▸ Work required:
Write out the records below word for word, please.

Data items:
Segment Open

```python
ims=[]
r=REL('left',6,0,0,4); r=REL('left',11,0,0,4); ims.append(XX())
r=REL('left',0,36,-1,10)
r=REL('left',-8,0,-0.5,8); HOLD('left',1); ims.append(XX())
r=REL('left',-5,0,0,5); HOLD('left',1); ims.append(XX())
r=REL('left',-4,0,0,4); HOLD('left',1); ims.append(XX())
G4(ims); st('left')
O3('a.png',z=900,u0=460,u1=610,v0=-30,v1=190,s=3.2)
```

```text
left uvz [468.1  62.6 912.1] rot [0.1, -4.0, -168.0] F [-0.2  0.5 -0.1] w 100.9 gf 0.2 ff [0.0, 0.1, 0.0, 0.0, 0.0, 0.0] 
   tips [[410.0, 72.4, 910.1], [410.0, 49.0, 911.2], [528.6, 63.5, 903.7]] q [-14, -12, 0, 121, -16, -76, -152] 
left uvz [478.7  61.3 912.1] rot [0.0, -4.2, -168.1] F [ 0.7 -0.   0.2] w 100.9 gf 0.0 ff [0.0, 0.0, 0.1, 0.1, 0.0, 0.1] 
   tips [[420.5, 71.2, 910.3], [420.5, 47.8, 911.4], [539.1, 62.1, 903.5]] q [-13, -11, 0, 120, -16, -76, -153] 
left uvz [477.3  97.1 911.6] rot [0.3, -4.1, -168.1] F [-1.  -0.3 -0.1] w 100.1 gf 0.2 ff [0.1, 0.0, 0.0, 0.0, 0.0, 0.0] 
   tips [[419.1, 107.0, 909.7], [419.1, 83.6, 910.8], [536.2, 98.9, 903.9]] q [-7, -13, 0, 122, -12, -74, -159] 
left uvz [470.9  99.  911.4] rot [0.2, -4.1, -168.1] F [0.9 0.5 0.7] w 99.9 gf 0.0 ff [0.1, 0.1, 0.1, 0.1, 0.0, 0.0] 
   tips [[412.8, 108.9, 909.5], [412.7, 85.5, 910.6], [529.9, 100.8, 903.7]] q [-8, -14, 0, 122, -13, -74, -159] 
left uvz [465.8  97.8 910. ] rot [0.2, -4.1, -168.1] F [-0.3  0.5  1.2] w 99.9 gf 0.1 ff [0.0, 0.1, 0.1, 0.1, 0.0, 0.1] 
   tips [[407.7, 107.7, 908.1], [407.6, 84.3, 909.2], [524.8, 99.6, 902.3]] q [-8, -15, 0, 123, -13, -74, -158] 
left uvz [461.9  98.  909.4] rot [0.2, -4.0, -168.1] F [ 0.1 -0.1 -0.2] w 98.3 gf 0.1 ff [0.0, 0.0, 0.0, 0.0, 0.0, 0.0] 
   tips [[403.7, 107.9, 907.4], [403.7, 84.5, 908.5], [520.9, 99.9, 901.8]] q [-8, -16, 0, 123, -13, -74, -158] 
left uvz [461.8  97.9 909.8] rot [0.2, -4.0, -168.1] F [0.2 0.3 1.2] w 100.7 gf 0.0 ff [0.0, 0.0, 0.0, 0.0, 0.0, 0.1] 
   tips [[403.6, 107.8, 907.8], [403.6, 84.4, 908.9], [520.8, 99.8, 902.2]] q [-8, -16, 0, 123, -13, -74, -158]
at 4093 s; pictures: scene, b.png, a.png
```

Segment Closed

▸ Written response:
```python
ims=[]
r=REL('left',6,0,0,4); r=REL('left',11,0,0,4); ims.append(XX())
r=REL('left',0,36,-1,10)
r=REL('left',-8,0,-0.5,8); HOLD('left',1); ims.append(XX())
r=REL('left',-5,0,0,5); HOLD('left',1); ims.append(XX())
r=REL('left',-4,0,0,4); HOLD('left',1); ims.append(XX())
G4(ims); st('left')
O3('a.png',z=900,u0=460,u1=610,v0=-30,v1=190,s=3.2)
```

```text
left uvz [468.1  62.6 912.1] rot [0.1, -4.0, -168.0] F [-0.2  0.5 -0.1] w 100.9 gf 0.2 ff [0.0, 0.1, 0.0, 0.0, 0.0, 0.0] 
   tips [[410.0, 72.4, 910.1], [410.0, 49.0, 911.2], [528.6, 63.5, 903.7]] q [-14, -12, 0, 121, -16, -76, -152] 
left uvz [478.7  61.3 912.1] rot [0.0, -4.2, -168.1] F [ 0.7 -0.   0.2] w 100.9 gf 0.0 ff [0.0, 0.0, 0.1, 0.1, 0.0, 0.1] 
   tips [[420.5, 71.2, 910.3], [420.5, 47.8, 911.4], [539.1, 62.1, 903.5]] q [-13, -11, 0, 120, -16, -76, -153] 
left uvz [477.3  97.1 911.6] rot [0.3, -4.1, -168.1] F [-1.  -0.3 -0.1] w 100.1 gf 0.2 ff [0.1, 0.0, 0.0, 0.0, 0.0, 0.0] 
   tips [[419.1, 107.0, 909.7], [419.1, 83.6, 910.8], [536.2, 98.9, 903.9]] q [-7, -13, 0, 122, -12, -74, -159] 
left uvz [470.9  99.  911.4] rot [0.2, -4.1, -168.1] F [0.9 0.5 0.7] w 99.9 gf 0.0 ff [0.1, 0.1, 0.1, 0.1, 0.0, 0.0] 
   tips [[412.8, 108.9, 909.5], [412.7, 85.5, 910.6], [529.9, 100.8, 903.7]] q [-8, -14, 0, 122, -13, -74, -159] 
left uvz [465.8  97.8 910. ] rot [0.2, -4.1, -168.1] F [-0.3  0.5  1.2] w 99.9 gf 0.1 ff [0.0, 0.1, 0.1, 0.1, 0.0, 0.1] 
   tips [[407.7, 107.7, 908.1], [407.6, 84.3, 909.2], [524.8, 99.6, 902.3]] q [-8, -15, 0, 123, -13, -74, -158] 
left uvz [461.9  98.  909.4] rot [0.2, -4.0, -168.1] F [ 0.1 -0.1 -0.2] w 98.3 gf 0.1 ff [0.0, 0.0, 0.0, 0.0, 0.0, 0.0] 
   tips [[403.7, 107.9, 907.4], [403.7, 84.5, 908.5], [520.9, 99.9, 901.8]] q [-8, -16, 0, 123, -13, -74, -158] 
left uvz [461.8  97.9 909.8] rot [0.2, -4.0, -168.1] F [0.2 0.3 1.2] w 100.7 gf 0.0 ff [0.0, 0.0, 0.0, 0.0, 0.0, 0.1] 
   tips [[403.6, 107.8, 907.8], [403.6, 84.4, 908.9], [520.8, 99.8, 902.2]] q [-8, -16, 0, 123, -13, -74, -158]
at 4093 s; pictures: scene, b.png, a.png
```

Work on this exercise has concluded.